Movies and dreams have always been closely linked. Cinema history is full of movies of dreams, from the films of Georges Méliès and the 1911 cartoon of Little Nemo in Slumberland to the world of Freddy Kreuger and Nightmare on Elm Street. There are two basic approaches – adding dreams inside films as part of the plot, or giving the entire movie the structure and imagery of a dream. Hitchcock’s Spellbound belongs to the former category, where the solution to the mystery hinges around the interpretation of Gregory Peck’s dream, as designed by Salvador Dali. On the other hand the short animation Destino, another Dali-inspired movie started as a collaboration with Disney in 1946 but only completed in 2003, is a dream from start to finish. Other examples of dream-obsessed Surrealists turning to cinema to realise their visions include the classic Un Chien Andalou (1928) , and Jean Cocteau’s Blood of a Poet (1930). Dreams can be ineffably creepy, especially because we are largely passive witnesses to images and ideas bubbling up from the dark places of the soul, with little control over their jump cuts and bizarre shifts of perspective. Three films stand out for me as truly unnerving nightmares transferred to the big screen, Eraserhead (1977), Phantasm (1979) and Paperhouse (1988).
Of these three Paperhouse slipped pretty much unnoticed under the radar, like so many small budget British films, despite getting overwhelmingly positive reviews and scaring the bejesus out of its audience (including me) when it first appeared. Given that it was up against Rain Man and Who Framed Roger Rabbit, and could only muster Ben Cross of Chariots of Fire for its Big Name Star, it’s perhaps not surprising that it more or less vanished without a trace. Thankfully it can be picked up on Amazon for the princely sum of £5.63
The film is based on the 1958 children’s novel Marianne Dreams by Catherine Storr, a typical middle-class kid’s book redolent of long summer afternoons, ginger beer, tuck and beastly Latin prep. Having found a magic pencil in her great grandmother’s workbox the eponymous heroine draws a house, which subsequently appears in her dreams. Every time she changes the picture the enhancements also turn up in her increasingly sinister visions. The film takes the story, uproots it from its winsome Arthur Ransome world and drops it into anxiety-ridden Thatcherite Britain. The heroine, now Anna, lives with her disinterested mother in an expensive London flat while her father swans off elsewhere on expensive business trips. Resentful of his absence, Anna is a difficult child who tells lies and bunks off school to hide in derelict stations with her friend. Having drawn a house in class she faints as she succumbs to glandular fever and finds herself on a lonely moor standing in front of her house. As the illness takes hold and she is confined to bed she revisits the scary world of the house and discovers it has an inhabitant, Marc, who can’t walk.
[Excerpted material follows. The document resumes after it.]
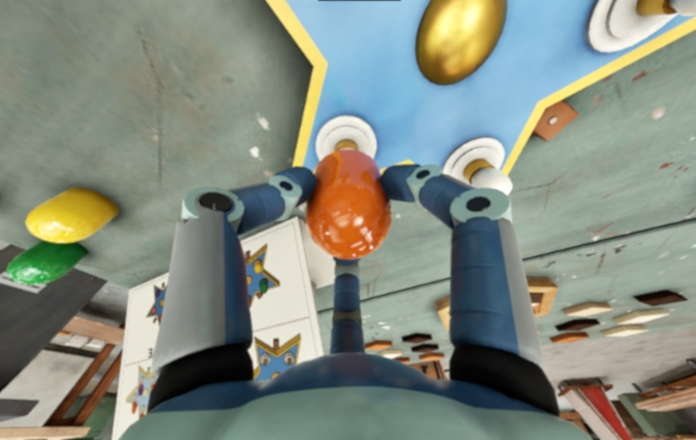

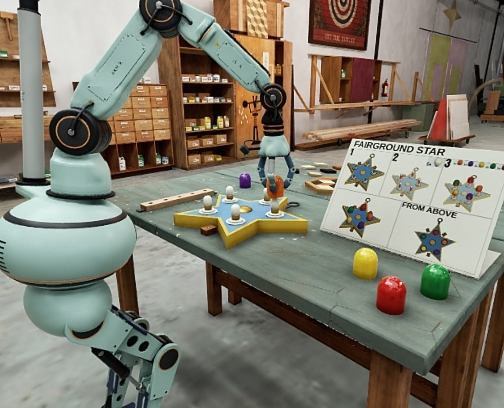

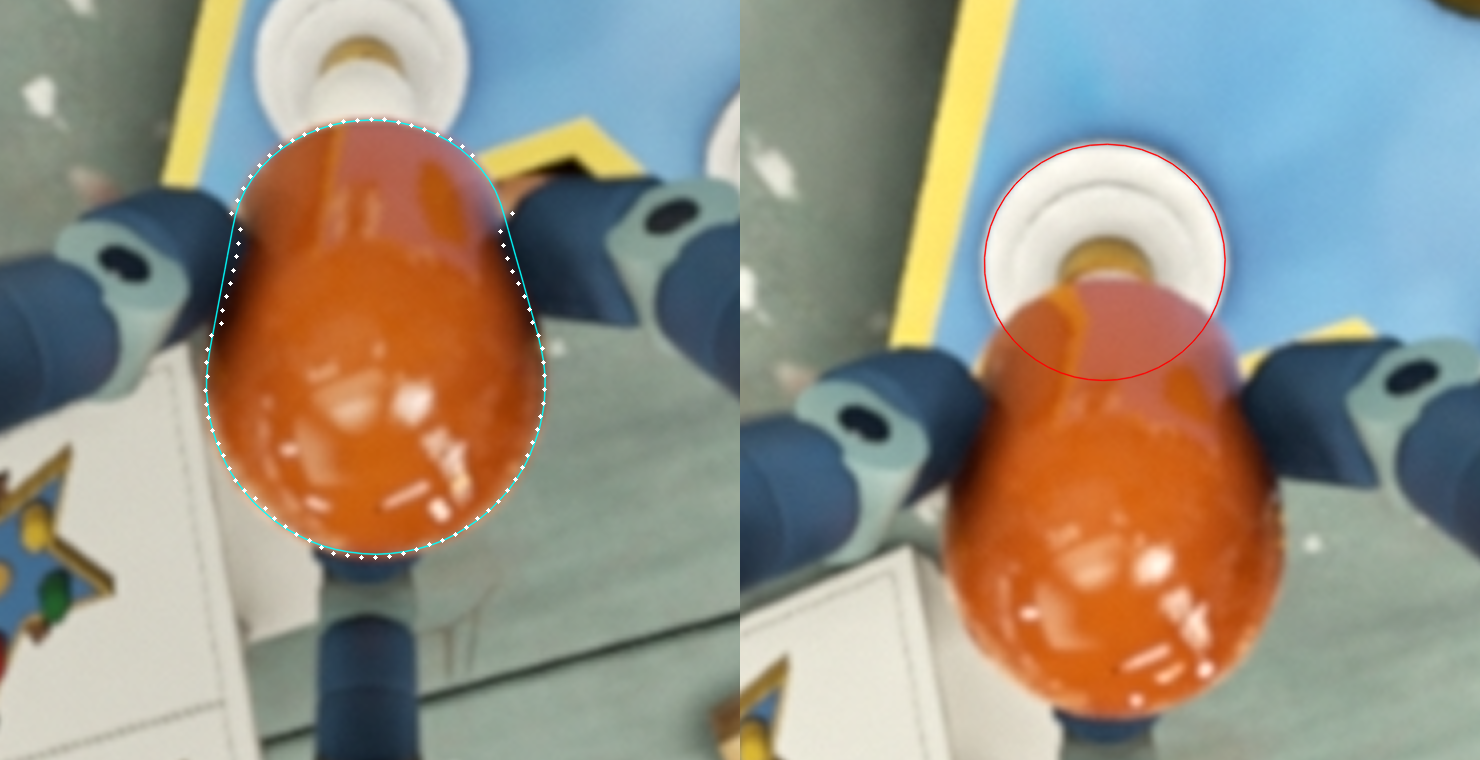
The OMG moment comes when Anna’s doctor reveals that she’s also tending a boy called Marc who is not only paralysed but is also dying. From then on, like a scary version of Fawlty Towers, every single thing Anna does to save the situation only makes it ten times worse. In a fit of logic only a fever-addled teenager could produce she decides to add Dad to the picture, wielding a hammer. Deciding she’s made him look bonkers she scribbles his face out. In the book menacing rocks called THEM sporting big eyeballs close in on the house for no particular reason. They are positively cosy compared to the hammer wielding blind maniac who turns up to chase Anna and Marc round the Paperhouse bellowing ‘Do you know me?’ as he finally attempts to beat Anna flat on a landscape riven by chasms of lava. This is because by now Anna’s managed to set fire to the drawing of the house in the real world, along with her bedroom. To be honest, not only is Anna stubborn and awkward but she can’t draw for toffee. At that age my daughter was churning out endless pictures of Sailor Moon and Pocahontas, both of whom would have been far more use than mentally deranged Freudian dad.
Visually the film is a stylised treat – completely dominated by the freaky child-designed house – all brooding lopsided windows on the outside and empty spaces filled with purposeless machines inside. The film peters out towards the end when an all-together too realistic lighthouse replaces the wonky Paperhouse as a refuge against the encroaching horrors and the film tails off into a slightly unconvincing encounter with forces beyond mortal ken on the edge of a seaside cliff.
Paperhouse is an unsung classic that transposes a cosy tail of school chums defeating evil à la Susan Cooper’s Dark is Rising series to the altogether grim and alienating world of late 1980s London where harassed, absent or disinterested adults leave their kids to confront nightmare fears by themselves. The overwhelming sense at the end of the movie is that grownups are, on the whole, untrustworthy or generally useless and on no account should you let them into your dreams. At just over a fiver it’s well worth a watch and I won’t deny that the beginning of the movie gave me the inspiration for parts of Thumb.